Tal vez, todo esto podría ser mucho menos doloroso de lo que nos resulta, si nos hubieran enseñado tempranamente que los finales forman parte de la lógica inexorable de los acontecimientos; si hubiéramos aprendido que, “el que las cosas terminen”, es parte de la naturaleza intrínseca de todo, que está en sus leyes y en sus prerrequisitos. Pero, al parecer, esta es una lección que solo se aprende viviendo.
Nos resulta natural lo que comienza: hacernos de amigos, enamorarnos, hacer promesas absolutas, inaugurar empeños, descubrir sueños, embarcarse en proyectos, en fin. Y es comprensible que nos duela, y no nos parezca natural, comprobar que ese incremento de energía y esa explosión de vitalidad, inherente a todo comienzo, se desinfla lastimosamente al llegar al final.

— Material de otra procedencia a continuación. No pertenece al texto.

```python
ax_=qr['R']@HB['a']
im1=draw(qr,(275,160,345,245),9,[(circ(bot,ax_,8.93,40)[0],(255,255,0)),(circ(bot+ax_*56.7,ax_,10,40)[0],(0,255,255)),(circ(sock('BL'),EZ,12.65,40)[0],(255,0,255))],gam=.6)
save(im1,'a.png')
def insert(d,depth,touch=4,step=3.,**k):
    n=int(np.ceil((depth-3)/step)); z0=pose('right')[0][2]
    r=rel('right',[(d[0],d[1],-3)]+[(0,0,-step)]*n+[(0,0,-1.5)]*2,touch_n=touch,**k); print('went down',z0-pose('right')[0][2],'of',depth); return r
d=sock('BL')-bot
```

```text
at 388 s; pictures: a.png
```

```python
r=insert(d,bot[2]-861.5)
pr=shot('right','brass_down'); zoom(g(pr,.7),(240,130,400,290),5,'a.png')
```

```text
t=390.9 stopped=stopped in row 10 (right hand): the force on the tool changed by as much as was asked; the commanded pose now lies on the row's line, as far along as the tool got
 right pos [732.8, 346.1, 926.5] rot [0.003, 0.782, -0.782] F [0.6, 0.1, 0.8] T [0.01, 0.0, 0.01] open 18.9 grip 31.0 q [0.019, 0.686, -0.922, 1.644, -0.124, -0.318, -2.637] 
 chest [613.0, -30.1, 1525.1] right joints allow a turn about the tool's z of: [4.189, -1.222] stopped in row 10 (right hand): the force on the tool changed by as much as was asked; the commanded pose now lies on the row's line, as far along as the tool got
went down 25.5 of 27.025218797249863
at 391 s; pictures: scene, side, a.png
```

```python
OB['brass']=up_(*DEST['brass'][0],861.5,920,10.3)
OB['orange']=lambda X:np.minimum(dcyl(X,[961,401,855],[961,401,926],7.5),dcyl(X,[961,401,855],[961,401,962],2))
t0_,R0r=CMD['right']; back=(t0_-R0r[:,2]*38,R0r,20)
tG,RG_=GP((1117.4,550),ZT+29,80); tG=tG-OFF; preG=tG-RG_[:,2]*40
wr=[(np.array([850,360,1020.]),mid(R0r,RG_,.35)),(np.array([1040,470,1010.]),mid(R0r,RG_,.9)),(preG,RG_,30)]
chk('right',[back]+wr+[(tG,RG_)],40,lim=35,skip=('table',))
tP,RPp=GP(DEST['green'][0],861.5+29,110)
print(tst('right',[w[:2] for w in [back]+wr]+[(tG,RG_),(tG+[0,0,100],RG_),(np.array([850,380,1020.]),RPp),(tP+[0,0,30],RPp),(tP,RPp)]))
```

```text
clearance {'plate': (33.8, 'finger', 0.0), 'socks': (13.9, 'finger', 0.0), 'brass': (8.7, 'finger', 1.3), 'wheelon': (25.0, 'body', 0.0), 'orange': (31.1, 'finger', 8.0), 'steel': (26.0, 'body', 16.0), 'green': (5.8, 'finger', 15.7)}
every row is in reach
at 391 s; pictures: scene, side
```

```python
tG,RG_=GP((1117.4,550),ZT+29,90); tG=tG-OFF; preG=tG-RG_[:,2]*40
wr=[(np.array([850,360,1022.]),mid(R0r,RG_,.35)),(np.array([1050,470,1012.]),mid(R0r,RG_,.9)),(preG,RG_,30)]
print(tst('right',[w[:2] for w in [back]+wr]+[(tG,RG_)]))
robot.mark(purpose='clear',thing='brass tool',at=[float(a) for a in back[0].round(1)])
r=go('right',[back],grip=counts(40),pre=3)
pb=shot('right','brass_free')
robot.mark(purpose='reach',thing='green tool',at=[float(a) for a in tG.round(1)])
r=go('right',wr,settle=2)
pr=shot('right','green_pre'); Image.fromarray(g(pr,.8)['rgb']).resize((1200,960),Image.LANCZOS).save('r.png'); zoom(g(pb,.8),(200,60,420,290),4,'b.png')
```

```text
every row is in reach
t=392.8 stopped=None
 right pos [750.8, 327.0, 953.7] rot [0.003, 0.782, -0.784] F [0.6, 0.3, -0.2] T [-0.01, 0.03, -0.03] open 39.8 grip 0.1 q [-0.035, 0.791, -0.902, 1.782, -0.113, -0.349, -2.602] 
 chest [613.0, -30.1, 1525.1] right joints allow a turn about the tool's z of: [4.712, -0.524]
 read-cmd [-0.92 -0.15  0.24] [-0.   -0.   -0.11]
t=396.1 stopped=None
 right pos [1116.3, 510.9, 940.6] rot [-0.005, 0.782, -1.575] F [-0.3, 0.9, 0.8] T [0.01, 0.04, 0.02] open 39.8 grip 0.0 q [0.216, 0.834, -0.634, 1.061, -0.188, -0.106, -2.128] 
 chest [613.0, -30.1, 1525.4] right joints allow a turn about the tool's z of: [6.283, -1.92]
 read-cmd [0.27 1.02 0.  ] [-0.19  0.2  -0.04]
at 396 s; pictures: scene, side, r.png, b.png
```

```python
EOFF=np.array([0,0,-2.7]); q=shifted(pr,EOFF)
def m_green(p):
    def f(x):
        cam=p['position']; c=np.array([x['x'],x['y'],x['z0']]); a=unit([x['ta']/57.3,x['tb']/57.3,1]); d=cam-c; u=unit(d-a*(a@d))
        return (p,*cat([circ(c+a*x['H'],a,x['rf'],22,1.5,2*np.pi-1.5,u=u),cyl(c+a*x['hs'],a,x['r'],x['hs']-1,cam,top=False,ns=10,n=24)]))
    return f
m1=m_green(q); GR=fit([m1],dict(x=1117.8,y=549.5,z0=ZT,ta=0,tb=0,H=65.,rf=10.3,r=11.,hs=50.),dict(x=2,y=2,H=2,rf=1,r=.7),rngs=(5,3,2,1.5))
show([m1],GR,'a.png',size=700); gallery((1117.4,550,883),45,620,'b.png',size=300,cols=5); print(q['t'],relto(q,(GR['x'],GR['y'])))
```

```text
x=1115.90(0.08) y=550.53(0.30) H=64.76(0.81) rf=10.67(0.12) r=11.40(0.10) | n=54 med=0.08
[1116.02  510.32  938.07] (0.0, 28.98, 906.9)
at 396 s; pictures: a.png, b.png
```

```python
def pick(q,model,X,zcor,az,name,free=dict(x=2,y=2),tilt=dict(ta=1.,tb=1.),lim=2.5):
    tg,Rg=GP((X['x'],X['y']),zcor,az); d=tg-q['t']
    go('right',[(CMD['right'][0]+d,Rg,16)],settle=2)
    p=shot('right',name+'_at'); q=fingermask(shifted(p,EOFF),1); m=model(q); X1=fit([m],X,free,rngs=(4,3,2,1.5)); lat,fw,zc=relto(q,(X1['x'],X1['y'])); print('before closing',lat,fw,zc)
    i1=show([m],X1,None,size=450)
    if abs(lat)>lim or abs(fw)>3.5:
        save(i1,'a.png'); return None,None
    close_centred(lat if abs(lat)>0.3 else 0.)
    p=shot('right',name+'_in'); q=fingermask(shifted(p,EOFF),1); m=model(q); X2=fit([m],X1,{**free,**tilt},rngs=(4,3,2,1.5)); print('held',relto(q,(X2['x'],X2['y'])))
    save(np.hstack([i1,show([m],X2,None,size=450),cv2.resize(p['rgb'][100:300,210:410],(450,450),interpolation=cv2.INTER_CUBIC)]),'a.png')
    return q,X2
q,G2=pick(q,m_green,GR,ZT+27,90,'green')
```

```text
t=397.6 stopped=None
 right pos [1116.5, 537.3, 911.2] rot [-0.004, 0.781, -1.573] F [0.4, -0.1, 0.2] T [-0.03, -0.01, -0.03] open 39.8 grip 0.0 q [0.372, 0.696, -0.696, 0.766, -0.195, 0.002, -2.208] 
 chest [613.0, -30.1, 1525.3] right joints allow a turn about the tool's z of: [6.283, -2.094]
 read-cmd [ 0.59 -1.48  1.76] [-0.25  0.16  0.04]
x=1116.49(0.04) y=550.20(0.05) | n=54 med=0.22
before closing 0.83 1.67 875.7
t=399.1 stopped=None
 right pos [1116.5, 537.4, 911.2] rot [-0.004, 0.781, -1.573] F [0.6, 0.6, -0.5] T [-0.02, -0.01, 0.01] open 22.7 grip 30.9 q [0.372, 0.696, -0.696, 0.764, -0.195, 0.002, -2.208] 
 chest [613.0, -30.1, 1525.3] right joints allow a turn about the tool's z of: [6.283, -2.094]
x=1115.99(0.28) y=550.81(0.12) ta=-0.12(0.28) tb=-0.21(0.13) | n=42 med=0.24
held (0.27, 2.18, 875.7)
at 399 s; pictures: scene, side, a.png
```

Sabemos que se necesita valentía para iniciar cualquier experiencia nueva. Pero luego descubrimos que es necesario igual valor para reconocer las señales que nos empujan a aceptar las amargas verdades que van revelando, dolorosamente, el final de una experiencia. Es explicable que vacilemos en al umbral de vivir sentimientos que nos recuerdan la muerte de tantos modos. Es difícil aprender que la potencia y fecundidad de la vida está tan presente en la oscuridad de los finales como en la euforia de los comienzos.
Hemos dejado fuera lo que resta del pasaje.